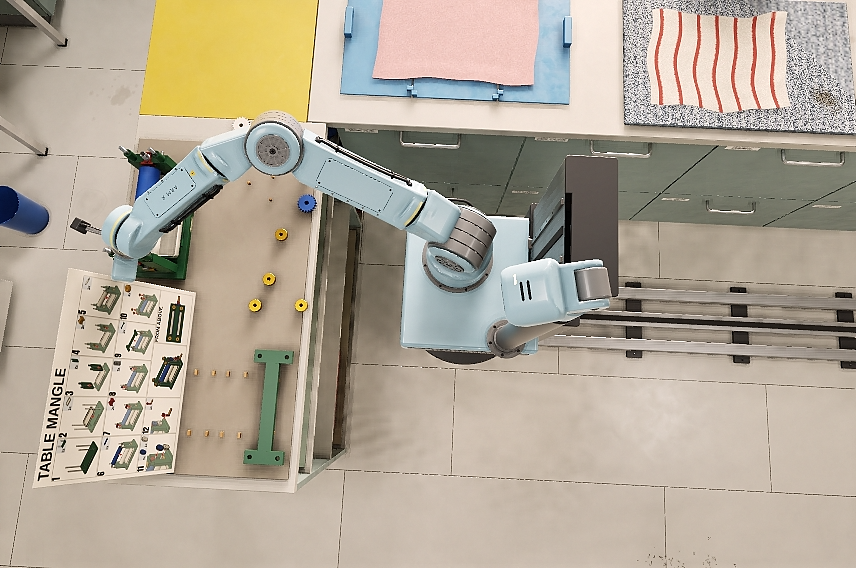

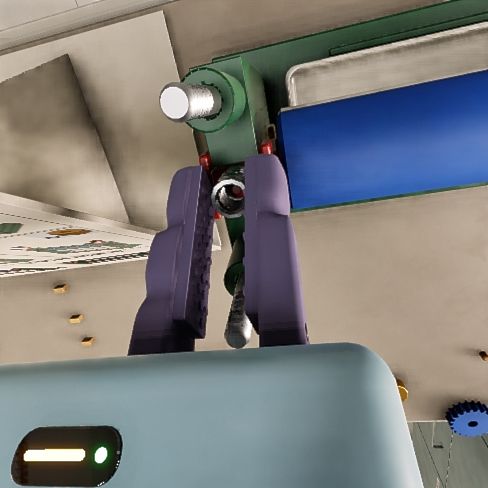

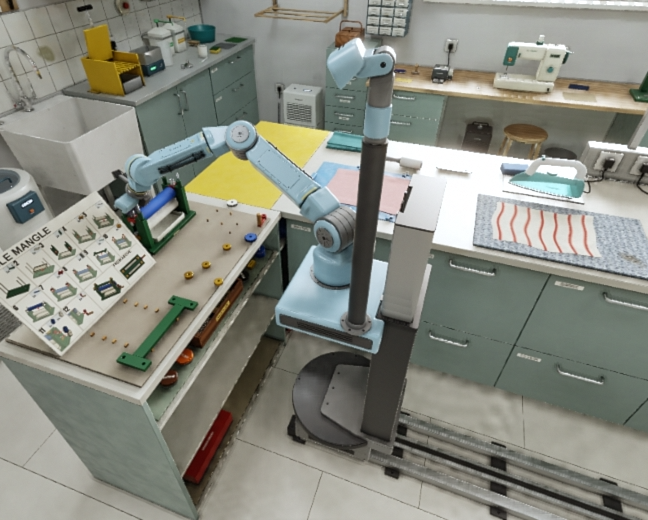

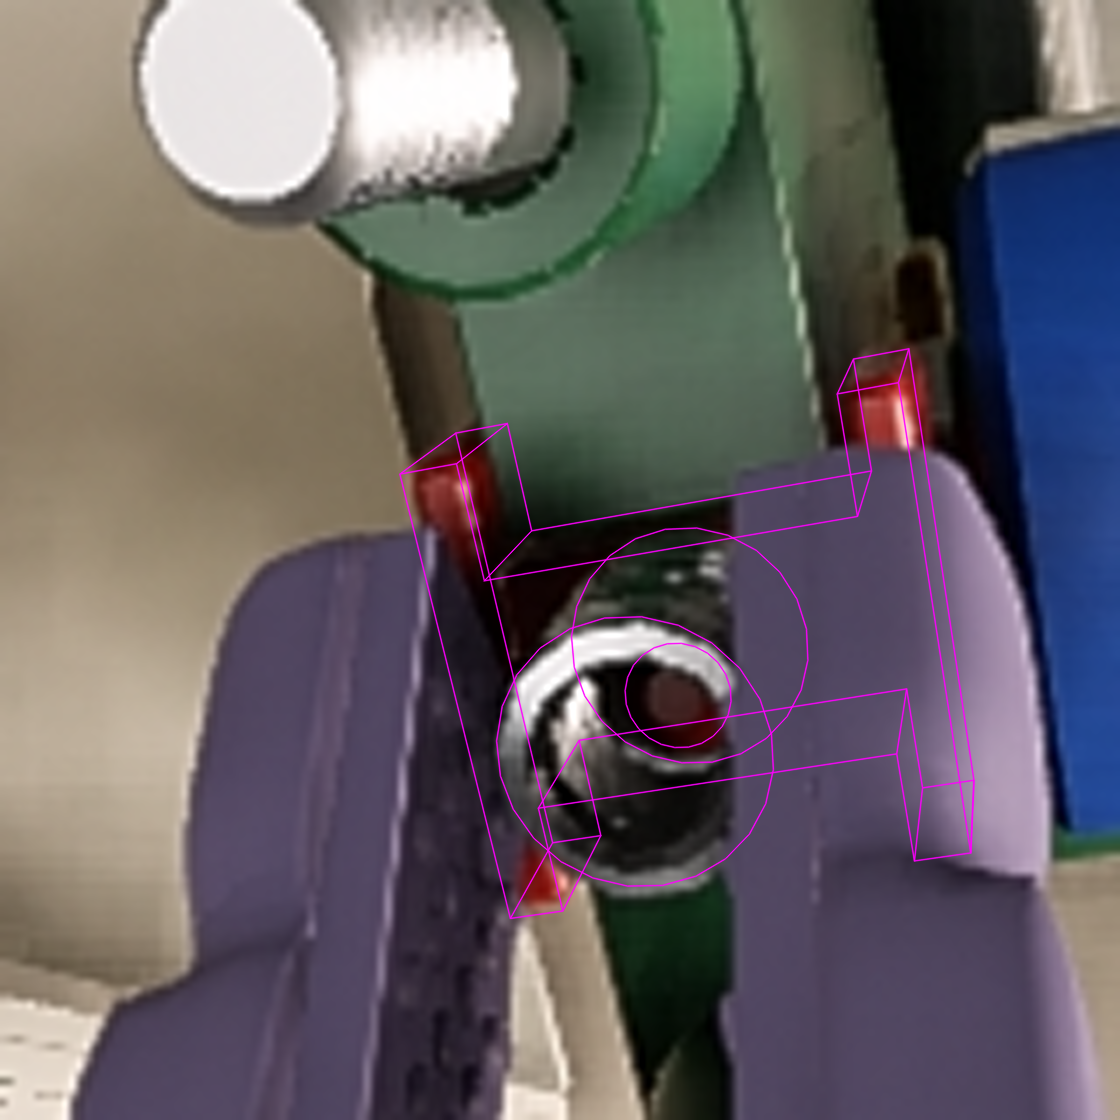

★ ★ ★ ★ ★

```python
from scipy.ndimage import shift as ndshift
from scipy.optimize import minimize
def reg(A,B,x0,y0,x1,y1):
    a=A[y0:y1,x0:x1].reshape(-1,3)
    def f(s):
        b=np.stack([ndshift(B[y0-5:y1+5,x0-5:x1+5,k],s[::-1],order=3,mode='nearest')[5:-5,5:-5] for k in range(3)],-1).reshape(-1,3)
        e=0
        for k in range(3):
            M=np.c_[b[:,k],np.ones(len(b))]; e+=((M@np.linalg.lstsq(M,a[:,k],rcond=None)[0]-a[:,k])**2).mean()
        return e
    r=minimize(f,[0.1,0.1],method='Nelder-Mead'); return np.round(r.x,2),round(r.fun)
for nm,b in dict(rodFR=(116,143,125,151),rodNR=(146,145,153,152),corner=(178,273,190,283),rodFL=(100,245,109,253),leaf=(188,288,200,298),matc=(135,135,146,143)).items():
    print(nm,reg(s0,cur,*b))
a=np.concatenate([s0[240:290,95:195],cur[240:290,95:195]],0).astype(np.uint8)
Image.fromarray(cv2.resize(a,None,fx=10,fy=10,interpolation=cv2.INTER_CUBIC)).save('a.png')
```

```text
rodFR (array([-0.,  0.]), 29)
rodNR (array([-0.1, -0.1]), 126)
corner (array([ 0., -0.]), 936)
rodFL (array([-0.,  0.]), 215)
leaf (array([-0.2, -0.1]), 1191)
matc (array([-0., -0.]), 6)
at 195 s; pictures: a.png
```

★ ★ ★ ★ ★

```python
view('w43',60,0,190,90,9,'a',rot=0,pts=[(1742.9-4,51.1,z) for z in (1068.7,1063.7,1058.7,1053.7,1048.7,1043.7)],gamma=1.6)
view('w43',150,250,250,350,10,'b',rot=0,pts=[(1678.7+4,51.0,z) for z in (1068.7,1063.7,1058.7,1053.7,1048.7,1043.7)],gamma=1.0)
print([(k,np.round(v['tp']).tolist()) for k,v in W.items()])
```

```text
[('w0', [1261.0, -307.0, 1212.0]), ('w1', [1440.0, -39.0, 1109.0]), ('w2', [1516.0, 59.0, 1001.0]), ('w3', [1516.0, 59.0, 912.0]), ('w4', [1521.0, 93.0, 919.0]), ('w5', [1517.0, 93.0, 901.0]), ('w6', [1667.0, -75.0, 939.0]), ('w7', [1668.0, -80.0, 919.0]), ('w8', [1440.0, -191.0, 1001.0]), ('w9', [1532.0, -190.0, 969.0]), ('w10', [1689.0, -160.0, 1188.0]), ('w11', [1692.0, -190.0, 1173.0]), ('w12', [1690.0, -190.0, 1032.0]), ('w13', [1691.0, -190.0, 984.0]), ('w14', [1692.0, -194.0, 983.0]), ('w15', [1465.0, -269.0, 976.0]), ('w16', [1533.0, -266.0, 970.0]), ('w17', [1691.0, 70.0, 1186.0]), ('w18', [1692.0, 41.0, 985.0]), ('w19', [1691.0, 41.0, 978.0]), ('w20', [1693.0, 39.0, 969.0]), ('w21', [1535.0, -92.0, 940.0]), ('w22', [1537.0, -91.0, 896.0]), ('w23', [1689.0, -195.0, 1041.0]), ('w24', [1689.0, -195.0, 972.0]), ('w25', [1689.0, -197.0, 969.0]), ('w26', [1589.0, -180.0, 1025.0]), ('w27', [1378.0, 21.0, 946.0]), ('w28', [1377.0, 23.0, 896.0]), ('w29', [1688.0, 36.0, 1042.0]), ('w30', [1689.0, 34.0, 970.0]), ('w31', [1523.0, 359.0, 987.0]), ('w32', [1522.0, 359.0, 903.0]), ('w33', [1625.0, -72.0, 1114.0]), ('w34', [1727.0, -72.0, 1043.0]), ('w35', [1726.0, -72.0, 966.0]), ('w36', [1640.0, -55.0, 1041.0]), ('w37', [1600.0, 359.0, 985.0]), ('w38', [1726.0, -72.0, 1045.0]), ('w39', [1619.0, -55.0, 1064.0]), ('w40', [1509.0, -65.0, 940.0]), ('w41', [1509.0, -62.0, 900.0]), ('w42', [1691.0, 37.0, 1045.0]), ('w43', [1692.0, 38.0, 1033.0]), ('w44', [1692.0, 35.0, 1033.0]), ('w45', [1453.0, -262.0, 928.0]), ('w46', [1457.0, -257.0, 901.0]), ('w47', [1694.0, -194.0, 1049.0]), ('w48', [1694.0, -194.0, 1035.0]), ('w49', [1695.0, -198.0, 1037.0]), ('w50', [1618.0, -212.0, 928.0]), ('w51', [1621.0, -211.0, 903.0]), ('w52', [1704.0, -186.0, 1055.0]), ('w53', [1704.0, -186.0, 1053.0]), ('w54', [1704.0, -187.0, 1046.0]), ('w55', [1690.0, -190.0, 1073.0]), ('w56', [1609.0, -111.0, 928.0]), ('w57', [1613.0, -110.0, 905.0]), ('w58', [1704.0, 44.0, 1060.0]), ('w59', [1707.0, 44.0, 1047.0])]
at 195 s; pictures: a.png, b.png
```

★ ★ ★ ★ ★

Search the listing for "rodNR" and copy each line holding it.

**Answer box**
for nm,b in dict(rodFR=(116,143,125,151),rodNR=(146,145,153,152),corner=(178,273,190,283),rodFL=(100,245,109,253),leaf=(188,288,200,298),matc=(135,135,146,143)).items():
rodNR (array([-0.1, -0.1]), 126)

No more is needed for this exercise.